Don’t get me wrong here, I gorged on all of Normal People when I fell under its spell during Lockdown 1.0, and I’ll never miss one of those poorly made but ultimately incredibly gripping Netflix true-crime documentaries, so I’m not saying you have to be sat down at 9pm on a Tuesday to be a TV viewer, but the channels themselves are making that less and less important.

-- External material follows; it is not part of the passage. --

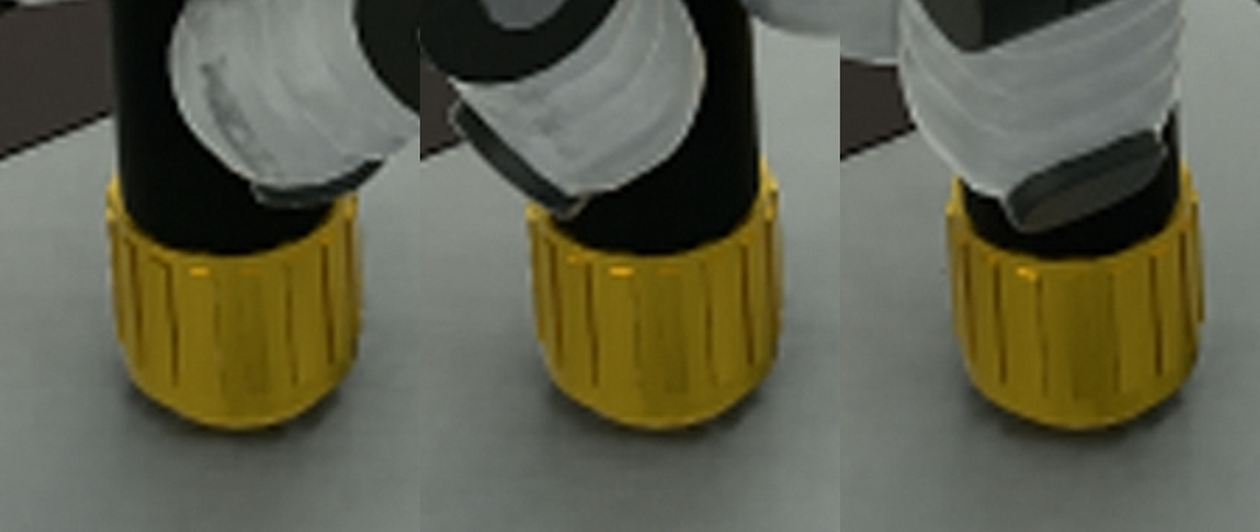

There’s a wonderful irony in what Russell T Davies saying. His most recent show, It’s a Sin, was plonked onto Channel 4’s platform All4 in its entirety when it launched last month. I’ll admit I was so taken with the first episode that I found myself unable to stop at just episode one and I ploughed through the five episodes very quickly. But, It’s a Sin managed something rather remarkable. Even the people who admitted they’d rushed through the series, watched it again as it went out at 9.00pm on a Friday. This is a broadcasters dream. Their streaming platform has a hit on its hands and the buzz around the show is so strong that new viewers, and those who have already watched tune back in to watch it communally and discuss it on social media. The show is a masterpiece and deserves every pair of eyes on it. It’s a rare beast that appeals to huge swathes of people and the sort of drama any broadcaster should be immensely proud of. Something, like It’s a Sin, feel special because they remind us of the power of television. Television has the power to bring us together. It can bring people together and educate us in various different ways. And here-in lies the biggest problem for the traditional broadcaster: we need more shows that we can all relate to.

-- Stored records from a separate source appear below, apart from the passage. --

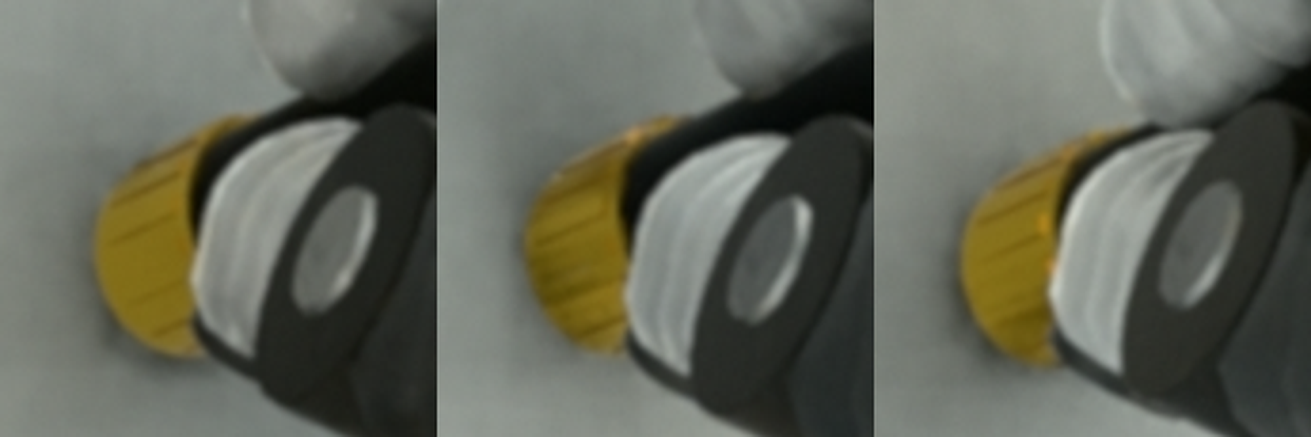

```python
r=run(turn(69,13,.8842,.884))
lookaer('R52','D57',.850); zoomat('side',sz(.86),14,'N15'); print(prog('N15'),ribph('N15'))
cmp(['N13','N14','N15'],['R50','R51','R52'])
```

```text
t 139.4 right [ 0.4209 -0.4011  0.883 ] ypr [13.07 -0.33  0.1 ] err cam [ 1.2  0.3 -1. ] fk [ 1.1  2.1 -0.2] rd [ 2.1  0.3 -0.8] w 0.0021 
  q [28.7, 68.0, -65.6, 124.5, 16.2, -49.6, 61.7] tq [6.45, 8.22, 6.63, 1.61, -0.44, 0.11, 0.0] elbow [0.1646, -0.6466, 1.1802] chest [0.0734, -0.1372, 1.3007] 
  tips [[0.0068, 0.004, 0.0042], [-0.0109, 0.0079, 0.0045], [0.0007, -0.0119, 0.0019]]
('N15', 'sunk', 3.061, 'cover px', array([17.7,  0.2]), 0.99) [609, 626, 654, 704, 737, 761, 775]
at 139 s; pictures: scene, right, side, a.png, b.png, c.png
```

Aside from Normal People and I May Destroy You, which aired primarily on the iPlayer and had a BBC airing in primetime as the BBC scrambled to fill the gaps left by the sudden lockdown, I can’t think of a single BBC drama from the past year or the previous that felt like it captured the public’s imagination. I’d have to go back to Bodyguard in 2018 or the second series of Happy Valley in 2016. Even Peaky Blinders, with its masses of devotees, doesn’t really garner the conversation you’d imagine. The irony of my picking those three shows, of course, is that all three were made quickly available on Netflix!

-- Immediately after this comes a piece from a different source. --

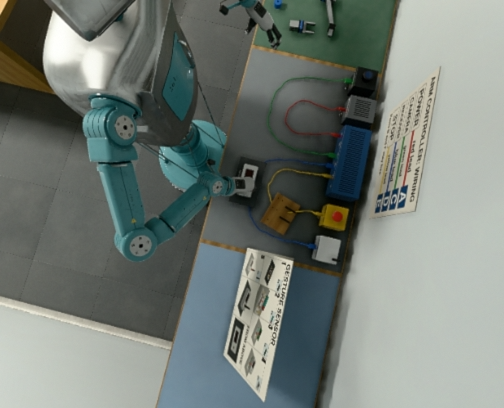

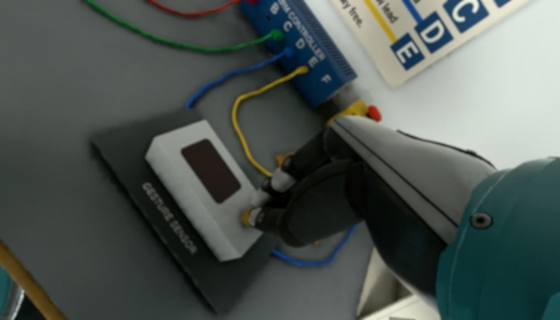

Traditional TV is at its best when it’s creating moments. We’ve all seen the clips of Delboy falling fowl of a bar, or those god awful snakes chasing the lizard up the rocks, but I really can’t think of any recent TV moments that could join them and that’s what TV needs to do to bring those who don’t look to TV for their ‘content’ back and make sure they are the fee payers of the future.
You may go away from reading this imagining I’m promoting Netflix and giving the broadcasters a kicking. In fact, I’m trying to do the opposite. I’m genuinely worried we’re going to lose the BBC, Channel 4 and ITV because they’re not focused enough on the demographic who live online. Perhaps I’m an old fuddy-duddy, but I grew up viewing television as a communal experience and there’s no doubting that’s slowly being lost. The main channels need to remember their role in creating the moments that can the country talking, laughing and crying. That’s their USP and while Netflix and the streamers can initiate short term conversation, but the broadcasters still have the edge in long-term chatter if they remember to include the audience that is leaving them behind. Great TV stays with you, so remember to support terrestrial television.